Greene held up the bottle. 'You okay yet?'
'I better not, Ray.' He screwed the cap back on. 'Do me a favour and call up Bob and Gail Chandler. We should go there now.' He nodded and left, closing the door behind him. Hazel looked at the phone and then took it off the hook. The more she tried to hold the thought in her head that there was a procedure to be followed, the more she felt that something uncontainable had happened to her town, something that would resist all protocols. She felt a presence behind her, breathing on her, casting its shadow. Someone had come through town – without being seen, apparently – and carried off Delia Chandler. Who was this person?
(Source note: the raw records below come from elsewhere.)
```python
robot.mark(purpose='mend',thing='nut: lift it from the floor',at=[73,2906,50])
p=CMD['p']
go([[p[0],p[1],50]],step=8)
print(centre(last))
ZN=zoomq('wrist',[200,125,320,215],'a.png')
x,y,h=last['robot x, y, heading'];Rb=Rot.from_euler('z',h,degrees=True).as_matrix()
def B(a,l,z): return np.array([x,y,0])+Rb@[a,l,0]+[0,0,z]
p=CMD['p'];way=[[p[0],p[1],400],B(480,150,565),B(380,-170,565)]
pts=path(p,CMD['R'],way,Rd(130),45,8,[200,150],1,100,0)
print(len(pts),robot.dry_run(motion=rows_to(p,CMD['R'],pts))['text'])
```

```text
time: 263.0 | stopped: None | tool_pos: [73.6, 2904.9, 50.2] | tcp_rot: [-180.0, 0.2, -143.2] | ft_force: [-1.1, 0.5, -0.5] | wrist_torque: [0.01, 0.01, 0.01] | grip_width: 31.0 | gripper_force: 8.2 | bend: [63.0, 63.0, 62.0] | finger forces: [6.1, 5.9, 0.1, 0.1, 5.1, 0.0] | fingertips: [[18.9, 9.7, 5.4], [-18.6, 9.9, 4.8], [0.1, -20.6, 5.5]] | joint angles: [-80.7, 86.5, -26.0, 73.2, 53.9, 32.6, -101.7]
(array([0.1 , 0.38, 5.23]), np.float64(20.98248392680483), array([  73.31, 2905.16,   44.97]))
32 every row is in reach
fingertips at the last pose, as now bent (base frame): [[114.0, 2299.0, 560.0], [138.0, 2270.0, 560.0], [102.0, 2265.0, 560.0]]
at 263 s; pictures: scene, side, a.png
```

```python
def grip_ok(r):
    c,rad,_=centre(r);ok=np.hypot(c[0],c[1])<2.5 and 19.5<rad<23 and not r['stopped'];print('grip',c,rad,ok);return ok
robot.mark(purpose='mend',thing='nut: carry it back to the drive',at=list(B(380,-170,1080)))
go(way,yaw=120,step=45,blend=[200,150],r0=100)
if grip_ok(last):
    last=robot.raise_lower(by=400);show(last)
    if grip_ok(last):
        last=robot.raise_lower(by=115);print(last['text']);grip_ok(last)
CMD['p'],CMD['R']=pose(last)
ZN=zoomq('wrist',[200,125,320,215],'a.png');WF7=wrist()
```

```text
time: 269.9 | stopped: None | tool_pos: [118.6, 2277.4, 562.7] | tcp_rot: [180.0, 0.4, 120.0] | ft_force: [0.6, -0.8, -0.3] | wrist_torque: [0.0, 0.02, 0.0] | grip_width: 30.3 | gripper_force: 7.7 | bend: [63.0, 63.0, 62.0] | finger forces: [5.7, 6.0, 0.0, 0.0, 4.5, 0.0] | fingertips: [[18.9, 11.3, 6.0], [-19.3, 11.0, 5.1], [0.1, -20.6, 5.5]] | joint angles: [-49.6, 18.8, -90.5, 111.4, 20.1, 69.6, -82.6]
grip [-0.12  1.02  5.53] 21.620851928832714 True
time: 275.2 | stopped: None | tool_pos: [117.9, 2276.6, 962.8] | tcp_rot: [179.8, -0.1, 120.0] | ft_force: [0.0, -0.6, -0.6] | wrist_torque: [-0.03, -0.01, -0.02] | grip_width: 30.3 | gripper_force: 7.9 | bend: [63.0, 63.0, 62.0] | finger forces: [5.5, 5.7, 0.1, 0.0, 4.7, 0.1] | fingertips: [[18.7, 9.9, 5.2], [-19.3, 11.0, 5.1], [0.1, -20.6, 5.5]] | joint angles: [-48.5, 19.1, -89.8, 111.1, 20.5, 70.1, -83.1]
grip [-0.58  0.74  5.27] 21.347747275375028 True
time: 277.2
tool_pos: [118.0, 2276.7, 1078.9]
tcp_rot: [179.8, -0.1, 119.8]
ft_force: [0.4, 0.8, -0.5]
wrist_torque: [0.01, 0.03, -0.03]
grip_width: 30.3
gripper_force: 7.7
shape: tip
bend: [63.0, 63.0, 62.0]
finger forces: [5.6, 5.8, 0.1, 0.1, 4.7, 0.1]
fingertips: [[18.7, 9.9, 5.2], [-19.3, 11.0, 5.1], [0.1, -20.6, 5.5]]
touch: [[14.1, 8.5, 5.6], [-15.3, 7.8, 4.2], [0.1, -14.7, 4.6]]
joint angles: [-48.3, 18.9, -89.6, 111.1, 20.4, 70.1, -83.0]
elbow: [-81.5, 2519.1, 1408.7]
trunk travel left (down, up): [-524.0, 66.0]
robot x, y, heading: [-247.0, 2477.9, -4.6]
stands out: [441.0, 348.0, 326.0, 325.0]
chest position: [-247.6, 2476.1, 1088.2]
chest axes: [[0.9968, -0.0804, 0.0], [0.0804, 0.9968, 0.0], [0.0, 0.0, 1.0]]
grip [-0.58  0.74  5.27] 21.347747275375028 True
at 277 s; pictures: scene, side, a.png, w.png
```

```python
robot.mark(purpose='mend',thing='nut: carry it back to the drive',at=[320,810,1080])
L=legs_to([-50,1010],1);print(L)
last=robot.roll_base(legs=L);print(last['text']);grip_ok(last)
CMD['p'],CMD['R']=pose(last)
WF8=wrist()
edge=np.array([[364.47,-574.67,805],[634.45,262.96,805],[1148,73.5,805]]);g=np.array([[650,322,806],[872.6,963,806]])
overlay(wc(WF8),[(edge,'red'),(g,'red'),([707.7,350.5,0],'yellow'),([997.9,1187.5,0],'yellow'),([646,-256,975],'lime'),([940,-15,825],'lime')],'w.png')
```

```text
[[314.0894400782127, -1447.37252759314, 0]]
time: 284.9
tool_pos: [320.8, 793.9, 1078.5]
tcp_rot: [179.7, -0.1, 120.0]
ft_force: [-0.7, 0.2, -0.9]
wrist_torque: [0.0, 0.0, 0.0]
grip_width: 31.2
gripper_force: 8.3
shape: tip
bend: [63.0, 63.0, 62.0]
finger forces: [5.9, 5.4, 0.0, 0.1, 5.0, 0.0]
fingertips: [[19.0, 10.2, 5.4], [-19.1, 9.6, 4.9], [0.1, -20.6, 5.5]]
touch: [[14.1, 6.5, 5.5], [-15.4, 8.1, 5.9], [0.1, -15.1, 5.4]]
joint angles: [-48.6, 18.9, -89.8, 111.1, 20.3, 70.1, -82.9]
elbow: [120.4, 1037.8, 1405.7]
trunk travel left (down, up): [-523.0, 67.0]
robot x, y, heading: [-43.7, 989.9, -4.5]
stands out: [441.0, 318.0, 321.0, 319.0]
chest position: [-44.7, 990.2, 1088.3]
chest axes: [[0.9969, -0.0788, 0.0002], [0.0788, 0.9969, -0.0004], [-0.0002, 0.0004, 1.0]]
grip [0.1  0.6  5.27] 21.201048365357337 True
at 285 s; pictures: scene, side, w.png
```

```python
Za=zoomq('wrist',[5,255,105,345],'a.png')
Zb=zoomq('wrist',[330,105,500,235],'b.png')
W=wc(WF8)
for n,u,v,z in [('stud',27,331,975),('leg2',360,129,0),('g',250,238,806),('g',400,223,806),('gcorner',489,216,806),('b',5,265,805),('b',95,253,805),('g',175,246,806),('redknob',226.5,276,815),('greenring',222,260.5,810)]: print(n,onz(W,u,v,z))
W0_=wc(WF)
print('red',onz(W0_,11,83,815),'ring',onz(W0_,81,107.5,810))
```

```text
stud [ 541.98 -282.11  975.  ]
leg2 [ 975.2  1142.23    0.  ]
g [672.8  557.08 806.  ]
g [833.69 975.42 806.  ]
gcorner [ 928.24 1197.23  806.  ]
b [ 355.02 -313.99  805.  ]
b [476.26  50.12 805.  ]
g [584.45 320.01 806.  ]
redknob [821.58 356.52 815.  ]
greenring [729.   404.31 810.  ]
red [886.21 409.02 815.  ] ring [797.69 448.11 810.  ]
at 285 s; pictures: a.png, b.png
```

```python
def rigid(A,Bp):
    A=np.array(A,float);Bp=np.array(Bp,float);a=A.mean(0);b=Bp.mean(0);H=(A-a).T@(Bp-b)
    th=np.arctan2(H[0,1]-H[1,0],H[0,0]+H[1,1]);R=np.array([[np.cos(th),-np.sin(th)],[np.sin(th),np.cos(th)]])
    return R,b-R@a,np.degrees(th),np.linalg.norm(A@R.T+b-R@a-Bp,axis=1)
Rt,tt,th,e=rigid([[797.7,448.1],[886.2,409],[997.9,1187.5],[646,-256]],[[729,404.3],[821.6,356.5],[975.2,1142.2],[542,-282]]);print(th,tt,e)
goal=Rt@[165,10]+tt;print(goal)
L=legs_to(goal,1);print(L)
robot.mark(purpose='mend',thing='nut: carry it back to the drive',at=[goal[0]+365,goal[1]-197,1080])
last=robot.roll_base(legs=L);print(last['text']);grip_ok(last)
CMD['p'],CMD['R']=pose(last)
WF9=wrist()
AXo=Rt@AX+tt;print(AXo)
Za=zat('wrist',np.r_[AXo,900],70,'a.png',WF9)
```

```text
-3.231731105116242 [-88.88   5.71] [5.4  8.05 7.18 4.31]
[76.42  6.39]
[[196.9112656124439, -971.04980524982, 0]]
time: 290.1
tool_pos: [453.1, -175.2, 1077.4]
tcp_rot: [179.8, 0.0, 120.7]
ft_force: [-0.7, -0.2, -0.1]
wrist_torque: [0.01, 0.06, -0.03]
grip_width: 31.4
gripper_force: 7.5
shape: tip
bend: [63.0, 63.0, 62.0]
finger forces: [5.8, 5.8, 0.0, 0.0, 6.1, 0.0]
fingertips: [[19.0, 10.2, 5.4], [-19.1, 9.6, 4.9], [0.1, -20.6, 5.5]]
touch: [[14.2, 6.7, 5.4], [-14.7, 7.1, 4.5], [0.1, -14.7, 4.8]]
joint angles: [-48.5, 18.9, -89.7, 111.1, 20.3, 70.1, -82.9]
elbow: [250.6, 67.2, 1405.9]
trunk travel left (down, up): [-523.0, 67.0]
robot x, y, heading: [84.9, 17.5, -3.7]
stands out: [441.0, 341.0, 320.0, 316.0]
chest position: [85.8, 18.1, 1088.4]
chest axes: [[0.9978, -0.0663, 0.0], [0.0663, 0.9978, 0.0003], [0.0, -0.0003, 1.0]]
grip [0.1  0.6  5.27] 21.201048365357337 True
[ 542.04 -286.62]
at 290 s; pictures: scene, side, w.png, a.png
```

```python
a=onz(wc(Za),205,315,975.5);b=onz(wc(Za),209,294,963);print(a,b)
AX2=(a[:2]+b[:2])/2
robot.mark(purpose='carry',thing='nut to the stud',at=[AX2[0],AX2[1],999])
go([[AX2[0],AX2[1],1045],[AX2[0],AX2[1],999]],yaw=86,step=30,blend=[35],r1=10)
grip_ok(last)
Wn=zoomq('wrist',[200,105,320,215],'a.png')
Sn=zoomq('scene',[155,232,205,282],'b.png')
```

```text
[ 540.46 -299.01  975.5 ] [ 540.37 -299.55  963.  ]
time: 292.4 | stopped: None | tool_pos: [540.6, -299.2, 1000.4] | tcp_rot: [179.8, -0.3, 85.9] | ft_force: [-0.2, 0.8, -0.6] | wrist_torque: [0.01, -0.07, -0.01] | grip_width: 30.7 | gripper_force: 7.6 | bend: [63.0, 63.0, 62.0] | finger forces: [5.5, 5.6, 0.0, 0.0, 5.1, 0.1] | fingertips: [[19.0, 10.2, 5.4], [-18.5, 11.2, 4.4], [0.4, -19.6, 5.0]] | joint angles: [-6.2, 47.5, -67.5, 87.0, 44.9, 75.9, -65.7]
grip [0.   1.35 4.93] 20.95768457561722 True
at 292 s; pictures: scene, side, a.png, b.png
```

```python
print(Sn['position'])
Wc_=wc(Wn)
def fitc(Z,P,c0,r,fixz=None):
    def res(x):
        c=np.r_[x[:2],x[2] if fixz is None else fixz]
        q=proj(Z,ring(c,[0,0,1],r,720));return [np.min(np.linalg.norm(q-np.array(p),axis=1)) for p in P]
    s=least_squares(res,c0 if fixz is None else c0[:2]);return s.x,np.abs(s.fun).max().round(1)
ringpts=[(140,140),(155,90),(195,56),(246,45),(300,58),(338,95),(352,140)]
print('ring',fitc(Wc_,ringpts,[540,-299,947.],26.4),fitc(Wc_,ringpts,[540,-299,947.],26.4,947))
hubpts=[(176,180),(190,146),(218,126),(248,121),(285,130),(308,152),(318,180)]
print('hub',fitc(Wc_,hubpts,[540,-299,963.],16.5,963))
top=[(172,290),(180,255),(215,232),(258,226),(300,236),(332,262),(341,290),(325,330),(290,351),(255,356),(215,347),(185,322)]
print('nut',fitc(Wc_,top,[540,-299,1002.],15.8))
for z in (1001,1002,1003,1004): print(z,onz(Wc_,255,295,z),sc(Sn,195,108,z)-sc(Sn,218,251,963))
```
Why did he kill her the hard way, when it looked as if she'd already agreed to the easy way? Where were they going to begin?
Robert and Gail Chandler's house was out in Hoxley. The entire way Greene stared out the window at the fall scenery and the failing light, and that suited Hazel, lost in her own thoughts. Some of the horror of the morning would have had time to sink in for Bob Chandler; she dreaded what kind of state they'd find him in.